ULS: apenas uma de muitas ferramentas para salvar o SNS

A recém-criada Direção Executiva do SNS parece ter entrado com o pé direito. Mostrou que vem com liderança forte, inovadora e de mangas arregaçadas ao decidir a criação de quatro novas Unidades Locais de Saúde (ULS). Sinal disso é que a medida provocou já reações inflamadas por parte dos Velhos do Restelo.

Mas o que significa em concreto esta medida? É preciso entrar em detalhes importantes para poder discutir o que está em causa.

As ULS são organizações que integram o hospital e os centros de saúde na mesma instituição, ao invés da separação tradicional em que hospitais e centros de saúde são instituições diferentes, com regras de funcionamento, financiamento e lideranças diferentes. O alinhamento destas dimensões é precisamente a sua maior vantagem.

Em primeiro lugar, o modelo de financiamento. No modelo tradicional, os hospitais recebem pelo que produzem e os centros de saúde pela capitação simples. Este modelo estimula os hospitais a "produzirem" mais internamentos, consultas e urgências, pois garantem mais financiamento. Simultaneamente condiciona os centros de saúde a limitarem o acesso para garantir que o orçamento é suficiente, pois se o pagamento é feito por pessoa há poupança se esta não utilizar os serviços. Ora este modelo é duplamente incentivador do hospitalocentrismo.

Nas ULS o financiamento é feito por capitação ajustada pelo risco. Isto significa que a instituição recebe um valor para fornecer todos os cuidados que a população da sua área de influência necessita. Ou seja, recebe mais financiamento se tiver mais população e se essa população tiver mais necessidades (mais doenças), e, por conseguinte, necessitar de mais recursos. Em seguida é a própria ULS que decide como distribuir esse financiamento entre o hospital, cuidados de saúde primários e cuidados continuados. A opção racional é apostar fortemente na promoção da saúde e prevenção da doença, que é sempre poupadora de "dores" aos cidadãos e custos ao sistema.

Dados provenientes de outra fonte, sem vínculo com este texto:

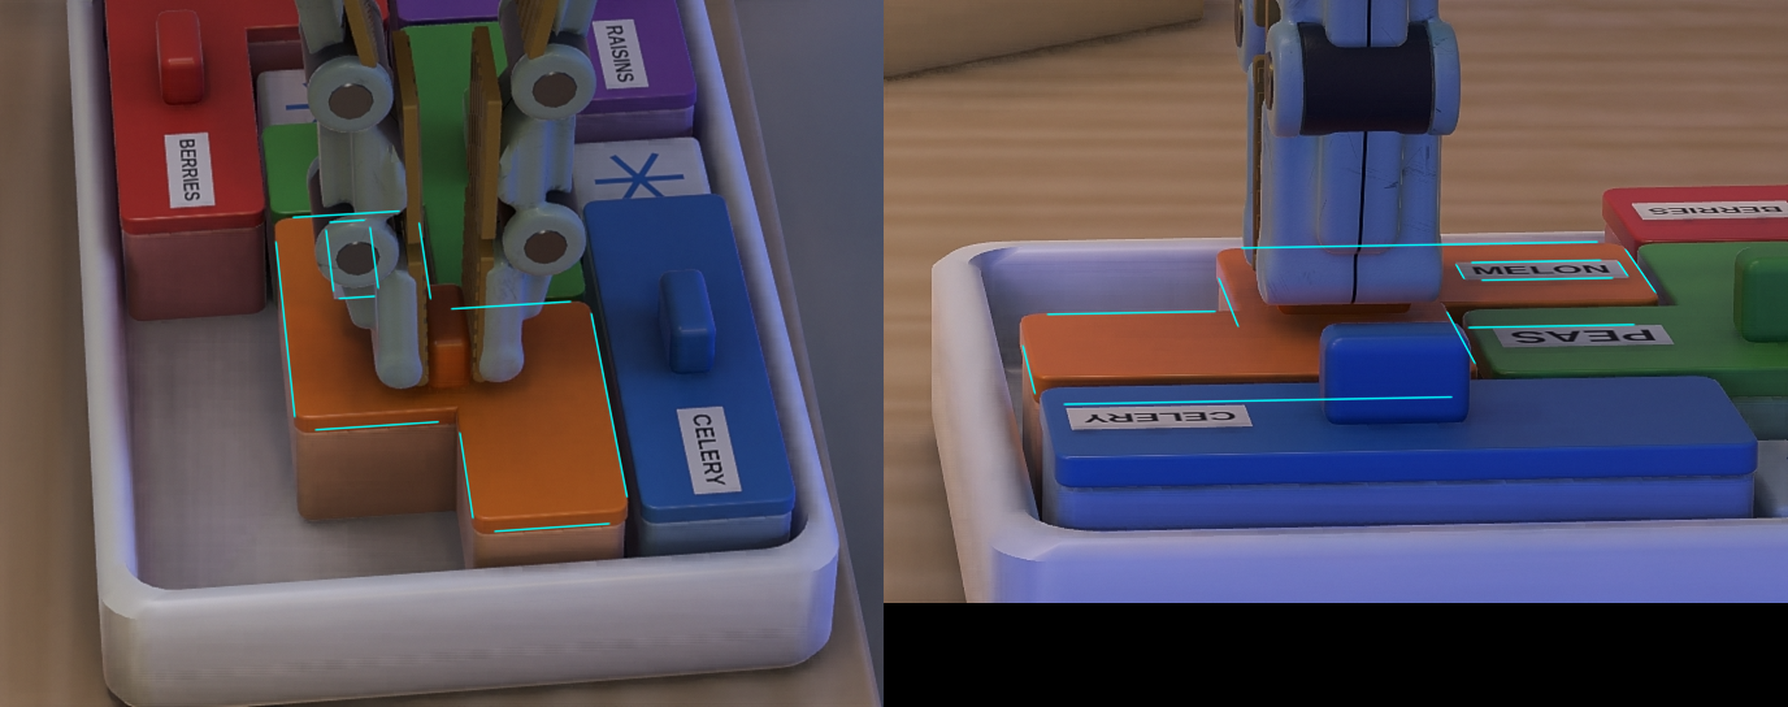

"É fundamental que a informação clínica seja partilhada, que a atuação esteja concertada, articulada e padronizada. Conseguir este alinhamento entre instituições diferentes é sempre um desafio maior do que realizá-lo dentro da mesma instituição."

Em segundo lugar, o funcionamento. Para a prestação de cuidados de saúde ser integrada e sem interrupções é necessário que os seus intervenientes estejam alinhados. É fundamental que a informação clínica seja partilhada, que a atuação esteja concertada, articulada e padronizada. Conseguir este alinhamento entre instituições diferentes é sempre um desafio maior do que realizá-lo dentro da mesma instituição.

Finalmente, a liderança. A liderança alinhada de todos os prestadores é uma das principais ferramentas das ULS. Claro que é um pau de dois bicos. Se a liderança for forte e apontar ao caminho certo o resultado será ótimo, mas o contrário também é verdade. Entre outras situações, os diretores clínicos do hospital e cuidados de saúde primários ambos fazem parte do conselho de administração das ULS, com paridade de voto e, por conseguinte, de responsabilidade pelos resultados.

Até aqui abordei a questão focada no nível da ULS, mas se subirmos ao nível do sistema, uma das principais vantagens da aposta nas ULS é a simplificação da organização. A distância entre a Direção Executiva do SNS e as populações encurta-se significativamente. Atualmente no SNS existem 5 conselhos diretivos das ARS, 33 conselhos de administração de Hospitais/Centros hospitalares, 8 conselhos de administração de ULS, e 66 direções executivas dos ACES. Se o Prof. Fernando Araújo quiser reuni-los a todos num único espaço, necessitará de um auditório de dimensão média. Se for generalizado o modelo ULS, provavelmente conseguirá reunir todos numa sala de reuniões (ainda assim grande...).

E funcionam? É a pergunta que se segue, para ser respondida noutras tantas linhas.